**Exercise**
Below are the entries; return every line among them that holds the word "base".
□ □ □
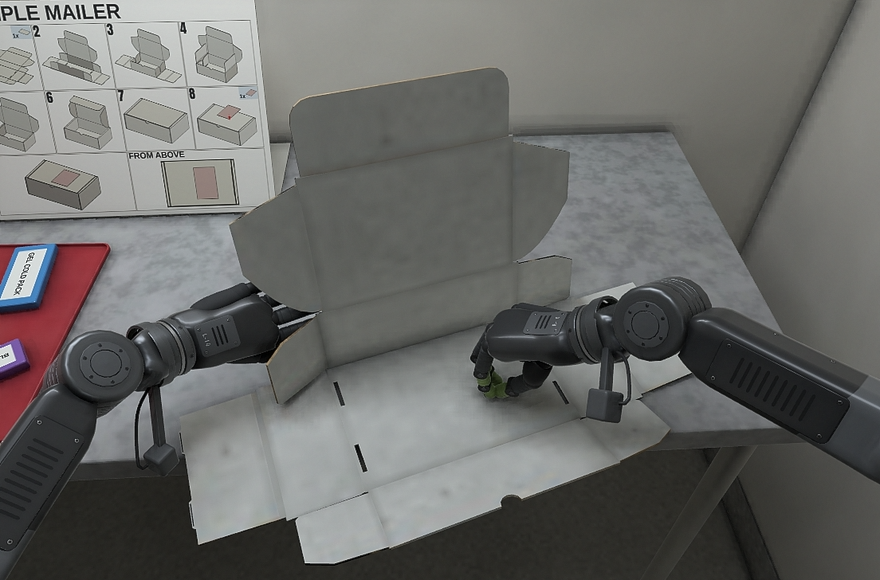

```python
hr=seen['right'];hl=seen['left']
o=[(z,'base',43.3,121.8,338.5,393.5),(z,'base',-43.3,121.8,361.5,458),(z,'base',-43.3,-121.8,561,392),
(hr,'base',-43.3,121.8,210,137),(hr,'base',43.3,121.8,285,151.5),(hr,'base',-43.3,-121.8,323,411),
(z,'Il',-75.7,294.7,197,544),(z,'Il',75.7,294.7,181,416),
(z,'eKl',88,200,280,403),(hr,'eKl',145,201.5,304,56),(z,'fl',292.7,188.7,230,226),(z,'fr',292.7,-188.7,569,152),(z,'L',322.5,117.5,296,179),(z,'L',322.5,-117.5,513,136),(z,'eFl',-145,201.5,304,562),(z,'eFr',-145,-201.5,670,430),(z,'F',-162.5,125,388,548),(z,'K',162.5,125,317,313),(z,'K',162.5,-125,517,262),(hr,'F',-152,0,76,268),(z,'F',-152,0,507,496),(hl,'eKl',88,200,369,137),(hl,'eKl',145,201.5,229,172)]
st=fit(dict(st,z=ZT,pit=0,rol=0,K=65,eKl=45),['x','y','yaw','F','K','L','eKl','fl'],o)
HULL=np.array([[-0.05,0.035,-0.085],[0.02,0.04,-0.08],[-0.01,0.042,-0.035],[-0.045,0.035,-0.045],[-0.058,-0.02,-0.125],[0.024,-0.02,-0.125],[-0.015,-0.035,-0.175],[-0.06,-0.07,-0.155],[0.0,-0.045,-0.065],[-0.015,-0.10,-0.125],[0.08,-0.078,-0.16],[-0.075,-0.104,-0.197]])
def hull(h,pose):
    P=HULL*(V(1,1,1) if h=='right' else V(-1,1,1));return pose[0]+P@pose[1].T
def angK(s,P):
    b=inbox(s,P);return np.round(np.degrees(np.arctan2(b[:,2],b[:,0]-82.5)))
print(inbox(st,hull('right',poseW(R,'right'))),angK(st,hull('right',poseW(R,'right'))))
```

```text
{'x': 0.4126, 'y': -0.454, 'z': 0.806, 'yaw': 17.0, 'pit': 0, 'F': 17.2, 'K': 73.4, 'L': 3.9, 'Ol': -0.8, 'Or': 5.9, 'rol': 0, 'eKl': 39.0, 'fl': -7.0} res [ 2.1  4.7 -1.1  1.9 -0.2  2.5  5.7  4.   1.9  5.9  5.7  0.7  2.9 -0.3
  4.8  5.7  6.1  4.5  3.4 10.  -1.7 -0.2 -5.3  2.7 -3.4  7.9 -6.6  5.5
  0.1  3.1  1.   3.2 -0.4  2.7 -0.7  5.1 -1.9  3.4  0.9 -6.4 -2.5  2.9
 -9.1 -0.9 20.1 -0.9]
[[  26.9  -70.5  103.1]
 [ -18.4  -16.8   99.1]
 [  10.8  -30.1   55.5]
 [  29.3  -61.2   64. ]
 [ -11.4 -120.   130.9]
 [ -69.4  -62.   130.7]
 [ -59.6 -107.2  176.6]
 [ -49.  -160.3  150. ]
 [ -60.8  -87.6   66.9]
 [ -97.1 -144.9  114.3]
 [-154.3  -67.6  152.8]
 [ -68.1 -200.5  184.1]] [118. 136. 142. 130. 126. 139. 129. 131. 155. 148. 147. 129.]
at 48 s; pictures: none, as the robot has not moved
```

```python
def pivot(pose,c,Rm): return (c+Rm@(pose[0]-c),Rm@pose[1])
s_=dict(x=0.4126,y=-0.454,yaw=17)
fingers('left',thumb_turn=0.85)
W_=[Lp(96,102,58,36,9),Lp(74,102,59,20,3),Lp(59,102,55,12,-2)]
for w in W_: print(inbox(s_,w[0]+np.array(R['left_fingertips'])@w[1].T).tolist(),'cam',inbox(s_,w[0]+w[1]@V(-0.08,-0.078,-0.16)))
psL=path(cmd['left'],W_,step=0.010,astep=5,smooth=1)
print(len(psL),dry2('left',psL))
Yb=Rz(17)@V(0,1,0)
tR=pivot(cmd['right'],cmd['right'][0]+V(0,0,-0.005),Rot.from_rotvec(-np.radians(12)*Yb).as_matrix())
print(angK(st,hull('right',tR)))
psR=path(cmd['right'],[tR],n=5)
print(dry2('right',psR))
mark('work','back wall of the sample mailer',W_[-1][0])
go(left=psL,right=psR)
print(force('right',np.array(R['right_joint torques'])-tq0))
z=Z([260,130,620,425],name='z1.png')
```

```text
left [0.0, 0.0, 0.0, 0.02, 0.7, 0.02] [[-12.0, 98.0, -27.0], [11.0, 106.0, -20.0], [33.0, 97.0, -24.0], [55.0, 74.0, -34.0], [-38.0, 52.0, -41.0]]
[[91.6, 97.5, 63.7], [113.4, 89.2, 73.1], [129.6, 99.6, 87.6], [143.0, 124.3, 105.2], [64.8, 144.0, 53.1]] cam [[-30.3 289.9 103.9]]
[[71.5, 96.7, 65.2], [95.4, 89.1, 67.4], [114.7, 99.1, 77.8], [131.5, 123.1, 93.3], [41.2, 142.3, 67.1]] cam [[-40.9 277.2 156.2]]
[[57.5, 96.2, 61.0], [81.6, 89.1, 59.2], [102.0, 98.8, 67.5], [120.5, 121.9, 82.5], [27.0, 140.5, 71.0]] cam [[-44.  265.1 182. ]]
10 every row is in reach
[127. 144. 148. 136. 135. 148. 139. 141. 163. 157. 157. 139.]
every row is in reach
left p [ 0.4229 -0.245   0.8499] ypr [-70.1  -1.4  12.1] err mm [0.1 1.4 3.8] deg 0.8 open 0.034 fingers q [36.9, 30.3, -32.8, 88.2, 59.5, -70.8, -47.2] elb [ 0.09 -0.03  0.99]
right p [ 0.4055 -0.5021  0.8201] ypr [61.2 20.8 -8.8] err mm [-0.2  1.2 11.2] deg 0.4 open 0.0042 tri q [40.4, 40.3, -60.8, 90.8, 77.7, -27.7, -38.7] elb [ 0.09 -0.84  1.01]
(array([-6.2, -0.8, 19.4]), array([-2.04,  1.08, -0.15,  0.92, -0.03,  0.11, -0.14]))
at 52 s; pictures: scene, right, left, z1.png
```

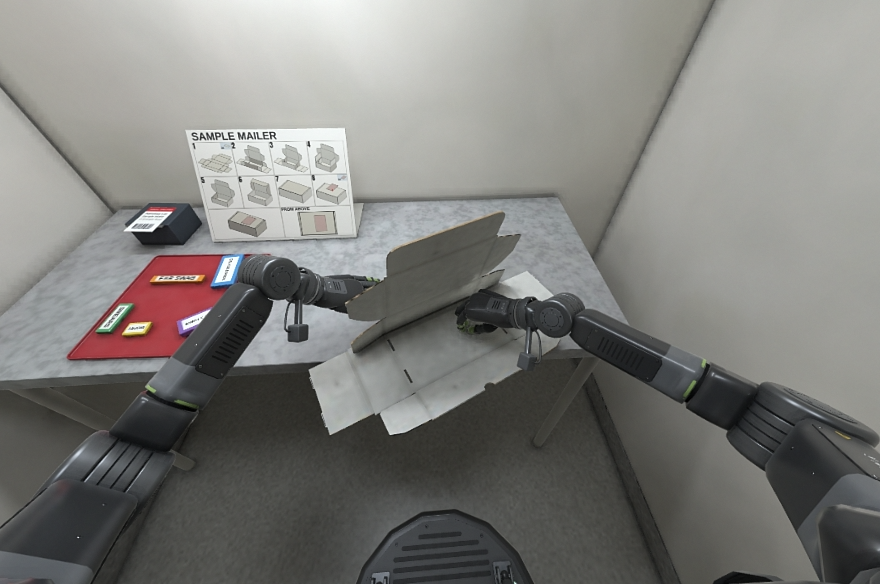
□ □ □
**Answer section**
o=[(z,'base',43.3,121.8,338.5,393.5),(z,'base',-43.3,121.8,361.5,458),(z,'base',-43.3,-121.8,561,392),
(hr,'base',-43.3,121.8,210,137),(hr,'base',43.3,121.8,285,151.5),(hr,'base',-43.3,-121.8,323,411),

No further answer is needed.